In fact this is a movie that is inexplicably unbearable and surprisingly claustrophobic, especially given how often the camera pulls back to find wide vistas. It’s set in an isolated, vaguely European medieval village that has been menaced by a werewolf for years, much to the dismay of its residents, who seem so much like modern actors stomping around as if they’ve just recently wandered in out of a nearby Renaissance Faire. The village itself appears to be a cheapo backlot set with a thin covering of fake snow. An early scene features the menfolk traipsing off into the forest to hunt the beast and so they go scuffing through the wintry landscape with not a single coat amongst them. There goes believability. As if to compensate for the set’s shortcomings, Mandy Walker’s cinematography is visually garish, nothing but soft focus and blurry colors. The better to confuse us with, my dear.

Little red riding hood herself is the gorgeously talented Amanda Seyfried (what big eyes she has) who is only given the chance to tremble a bit. She’s painfully adrift here in screenwriter David Johnson’s stagnant stew of a plot that simply marks time with an uninvolving love triangle between two dull, hot, carefully coiffed, young guys (Shiloh Fernandez and Max Irons). There’s also some sort of inelegantly explained background involving her family which mainly consists of giving truly great actresses Julie Christie and Virginia Madsen absolutely thankless roles.

And just when I had gotten used to the fact that the movie was going to completely waste the skills of three (count ‘em, three!) immensely talented ladies, in rides some small interest in the form of werewolf-hunter Gary Oldman with an entourage of Moorish bodyguards who are pulling a giant metal elephant.

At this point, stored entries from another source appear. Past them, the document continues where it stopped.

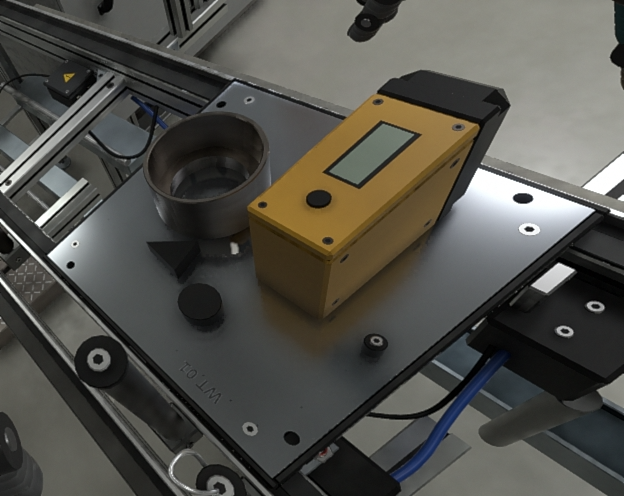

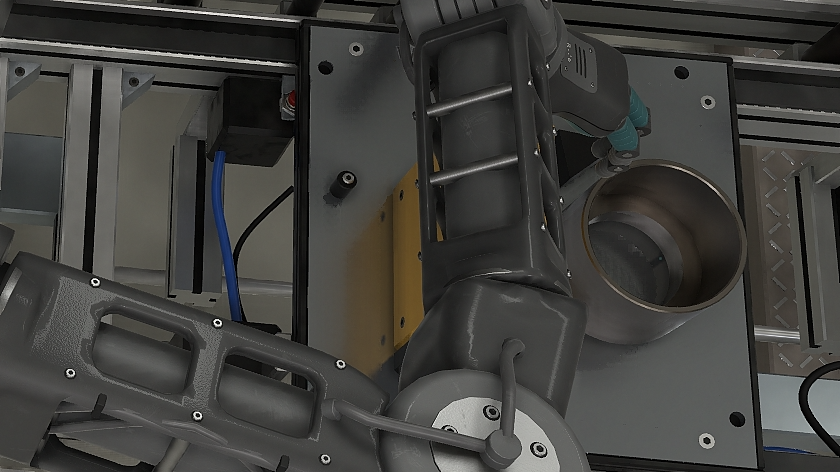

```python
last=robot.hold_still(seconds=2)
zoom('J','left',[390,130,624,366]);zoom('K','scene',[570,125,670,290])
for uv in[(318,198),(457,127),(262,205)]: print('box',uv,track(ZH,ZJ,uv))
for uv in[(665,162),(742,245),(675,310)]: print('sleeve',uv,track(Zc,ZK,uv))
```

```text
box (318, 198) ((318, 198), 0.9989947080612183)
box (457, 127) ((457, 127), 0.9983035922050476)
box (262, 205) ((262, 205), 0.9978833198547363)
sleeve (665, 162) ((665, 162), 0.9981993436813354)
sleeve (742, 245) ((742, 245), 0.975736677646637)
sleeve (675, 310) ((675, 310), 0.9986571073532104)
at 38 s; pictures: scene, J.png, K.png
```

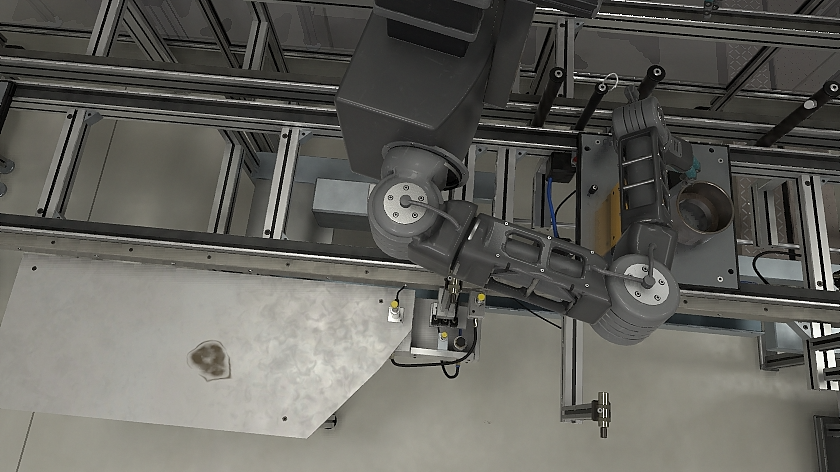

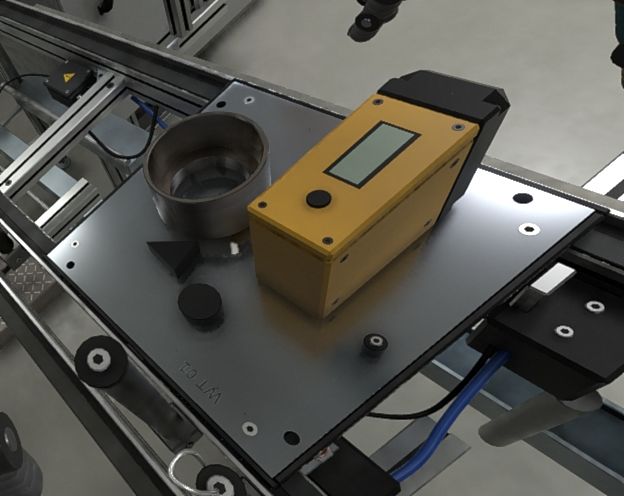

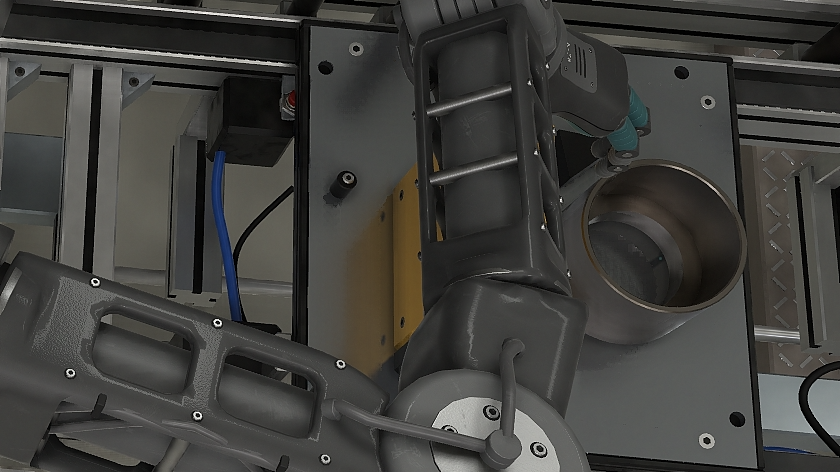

How could that go wrong? Let me count the ways. Here’s a movie that is so completely terrible in every way it can’t even make good old-fashioned scenery chewing from such an expert chewer as Gary Oldman even partially enjoyable for more than half a scene.

Of course, the idea of a movie aquiver with sexual tension and secret werewolf intrigue, all taking place within the confines of an uncomfortable small village should have potential to spare. I could see myself enjoying a campy supernatural horror siege Western acted out by a ridiculously capable cast. What I can’t figure out is why Hardwicke (who has yet to make a movie I like) so thoroughly and completely allows every last ounce of this potential to get away from her. Sure, the script is terrible, but her every directorial decision is so misguided and off-putting that I have a hard time believing that this movie was directed at all. It seems to have stumbled off of the backlot onto the screen. It gave me a headache just to keep up with all I that was hating.

For those who are still in a Red Riding Hood kind of mood, I highly recommend listening to this great 1966 song, “Li’l Red Riding Hood” by Sam the Sham and the Pharaohs, which is infinitely better than the movie in question.